Sublette County Visitor Web Site
The Sublette County Joint Tourism Promotion Board now has their visitor web site online to the public. The Tourism Board is funded through money generated from a 3% county-wide lodging tax. Revenues are distributed to groups and organizations in the county to help pay for advertising and promotion that brings outside visitors into Sublette County. The web site, which will be growing each month as new information pages are added, is being done by Wind River Web Services in Pinedale, which also does this Pinedale Online web site. Information is available about area attractions, outdoor recreation, events, local communities, heritage and more. Included is trip planning information and a feedback form for more information. Visitors requesting more information about Sublette County can call the Sublette County Visitor's Center, which is operating from the Pinedale Area Chamber of Commerce hut, at 1-888-285-7282, or e-mail: The web site can be found at:

Area Jobs
What kind of jobs are available in the Pinedale area right now?
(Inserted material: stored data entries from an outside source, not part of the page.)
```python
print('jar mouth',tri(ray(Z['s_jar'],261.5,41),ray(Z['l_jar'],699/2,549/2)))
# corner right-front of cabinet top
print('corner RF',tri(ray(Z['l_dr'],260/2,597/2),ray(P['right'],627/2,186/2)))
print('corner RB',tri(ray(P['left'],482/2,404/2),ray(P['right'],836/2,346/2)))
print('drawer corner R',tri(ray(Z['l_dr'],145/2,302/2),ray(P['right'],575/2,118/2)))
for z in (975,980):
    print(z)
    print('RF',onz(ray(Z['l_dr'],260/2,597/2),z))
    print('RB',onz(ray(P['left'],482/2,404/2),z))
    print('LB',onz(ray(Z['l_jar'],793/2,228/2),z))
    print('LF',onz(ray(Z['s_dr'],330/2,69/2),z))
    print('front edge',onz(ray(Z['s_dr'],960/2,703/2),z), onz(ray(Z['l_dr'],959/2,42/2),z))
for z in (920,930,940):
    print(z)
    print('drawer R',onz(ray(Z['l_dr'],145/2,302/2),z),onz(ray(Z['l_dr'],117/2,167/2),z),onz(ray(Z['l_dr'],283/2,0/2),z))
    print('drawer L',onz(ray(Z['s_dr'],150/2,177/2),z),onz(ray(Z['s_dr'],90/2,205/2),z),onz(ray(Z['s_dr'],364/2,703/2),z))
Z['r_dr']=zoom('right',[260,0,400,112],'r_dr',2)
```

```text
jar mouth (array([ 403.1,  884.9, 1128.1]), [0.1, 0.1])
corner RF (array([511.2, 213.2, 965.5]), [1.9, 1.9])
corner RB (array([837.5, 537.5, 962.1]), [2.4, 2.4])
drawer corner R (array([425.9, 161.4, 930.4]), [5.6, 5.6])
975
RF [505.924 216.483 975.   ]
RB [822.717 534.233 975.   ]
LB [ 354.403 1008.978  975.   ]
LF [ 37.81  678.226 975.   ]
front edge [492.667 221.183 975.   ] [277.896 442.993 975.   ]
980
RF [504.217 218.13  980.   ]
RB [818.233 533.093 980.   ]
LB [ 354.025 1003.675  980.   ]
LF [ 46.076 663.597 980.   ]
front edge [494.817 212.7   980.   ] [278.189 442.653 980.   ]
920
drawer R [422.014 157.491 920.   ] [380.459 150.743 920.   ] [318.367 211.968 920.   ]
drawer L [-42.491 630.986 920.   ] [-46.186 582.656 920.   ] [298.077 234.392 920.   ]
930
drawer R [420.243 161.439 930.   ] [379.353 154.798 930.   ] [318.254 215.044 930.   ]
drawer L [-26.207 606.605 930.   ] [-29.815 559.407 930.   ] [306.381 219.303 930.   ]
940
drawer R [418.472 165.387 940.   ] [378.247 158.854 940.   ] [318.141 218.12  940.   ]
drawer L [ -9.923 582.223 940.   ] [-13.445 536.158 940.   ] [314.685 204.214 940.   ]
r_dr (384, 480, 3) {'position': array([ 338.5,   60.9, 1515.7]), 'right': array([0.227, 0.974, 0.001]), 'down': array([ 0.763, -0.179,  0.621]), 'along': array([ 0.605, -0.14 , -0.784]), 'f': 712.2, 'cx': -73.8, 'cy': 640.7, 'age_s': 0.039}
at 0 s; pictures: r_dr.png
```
  • Several local restaurants are looking for wait person help, dishwashers, and part-time cooks. See Sweetwater's Soda Shoppe or McGregor's Pub if you are interested.
  • Nocora is taking applications for year-round full time sewing macine operators and prep workers, no experience necessary. Call them at 307-367-2206 or pick up an application at 269 S. Cole.
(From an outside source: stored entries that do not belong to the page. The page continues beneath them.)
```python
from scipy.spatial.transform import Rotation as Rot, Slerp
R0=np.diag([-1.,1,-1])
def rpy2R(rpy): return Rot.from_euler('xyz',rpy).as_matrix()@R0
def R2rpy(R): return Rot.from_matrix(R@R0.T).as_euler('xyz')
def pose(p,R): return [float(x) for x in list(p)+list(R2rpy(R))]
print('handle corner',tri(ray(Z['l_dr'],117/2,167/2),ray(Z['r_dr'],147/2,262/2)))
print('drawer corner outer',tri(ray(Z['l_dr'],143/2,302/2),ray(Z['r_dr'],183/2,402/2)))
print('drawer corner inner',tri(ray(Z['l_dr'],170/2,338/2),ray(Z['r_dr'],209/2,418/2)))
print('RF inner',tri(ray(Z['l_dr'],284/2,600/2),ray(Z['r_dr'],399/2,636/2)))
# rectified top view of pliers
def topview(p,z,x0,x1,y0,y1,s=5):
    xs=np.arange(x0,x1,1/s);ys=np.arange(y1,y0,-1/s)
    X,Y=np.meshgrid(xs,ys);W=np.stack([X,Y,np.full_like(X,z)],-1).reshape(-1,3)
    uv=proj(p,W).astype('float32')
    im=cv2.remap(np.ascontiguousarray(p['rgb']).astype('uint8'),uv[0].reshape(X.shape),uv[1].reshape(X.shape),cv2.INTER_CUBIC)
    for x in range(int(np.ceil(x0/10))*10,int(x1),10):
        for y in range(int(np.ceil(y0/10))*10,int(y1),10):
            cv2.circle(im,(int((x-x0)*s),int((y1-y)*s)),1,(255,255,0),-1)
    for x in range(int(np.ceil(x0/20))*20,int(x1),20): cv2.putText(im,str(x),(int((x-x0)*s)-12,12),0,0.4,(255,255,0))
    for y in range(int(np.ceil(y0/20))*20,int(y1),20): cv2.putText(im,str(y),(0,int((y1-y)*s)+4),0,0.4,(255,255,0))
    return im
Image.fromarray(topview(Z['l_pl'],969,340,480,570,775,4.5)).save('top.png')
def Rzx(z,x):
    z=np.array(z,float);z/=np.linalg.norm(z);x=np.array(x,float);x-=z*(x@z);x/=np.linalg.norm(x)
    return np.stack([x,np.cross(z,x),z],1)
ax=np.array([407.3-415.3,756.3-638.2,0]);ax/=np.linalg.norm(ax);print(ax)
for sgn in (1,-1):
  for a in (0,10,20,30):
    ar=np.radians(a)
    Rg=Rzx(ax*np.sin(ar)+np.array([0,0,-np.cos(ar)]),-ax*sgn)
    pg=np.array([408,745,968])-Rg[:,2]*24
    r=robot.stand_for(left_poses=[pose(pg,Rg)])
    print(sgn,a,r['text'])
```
  • Also, White Pine Ski Area is gearing up for the 2002-2003 winter season and is looking for full and part-time help wiht the lift crew, food service, ticket office and ski & snowboard instructors. Call the ski area at 207-367-6606 ext 6 to request an application.
  • GM Construction is looking for carpenters to work in the Big Piney area. Pay is $15-$25/hour, depending on experience, and housing is available. Call them at 307-859-8229.
  • The Pinedale Roundup newspaper is looking for a full-time general assignment writer/photographer. Send resume with references to the Pinedale Roundup at PO Box 100, Pinedale 82941 or call Rob at 307-367-2123.
  • Questar Exploration & Production is looking for a Senior Utility Worker/Field Operator in the Pinedale Field. Must have 1-2 years experience in operation and maintenance of oil and natural gas wells, various types of production equipment, compressors, and pumps. Must operator four wheel drive equipment, possess valid driver's license, pass drug screening and subject to DOT requirements. Resume and salary requirements can be sent to Frances Bosch, Questar Exploration & Production, PO Box 45601, Salt Lake City, UT 84145-0601 or fax to 801-324-2782.
  • The best way to get more information about local jobs is in the classifieds of our two local newspapers, the Pinedale Roundup and the Sublette Examiner, which are printed weekly on Thursdays. The nearest Job Placement Services office is in Rock Springs, Wyoming, but many of the local jobs are not advertised with this agency. The Pinedale Area Chamber of Commerce/Sublette County Visitor's Center can provide information about the area, local businesses, and real estate.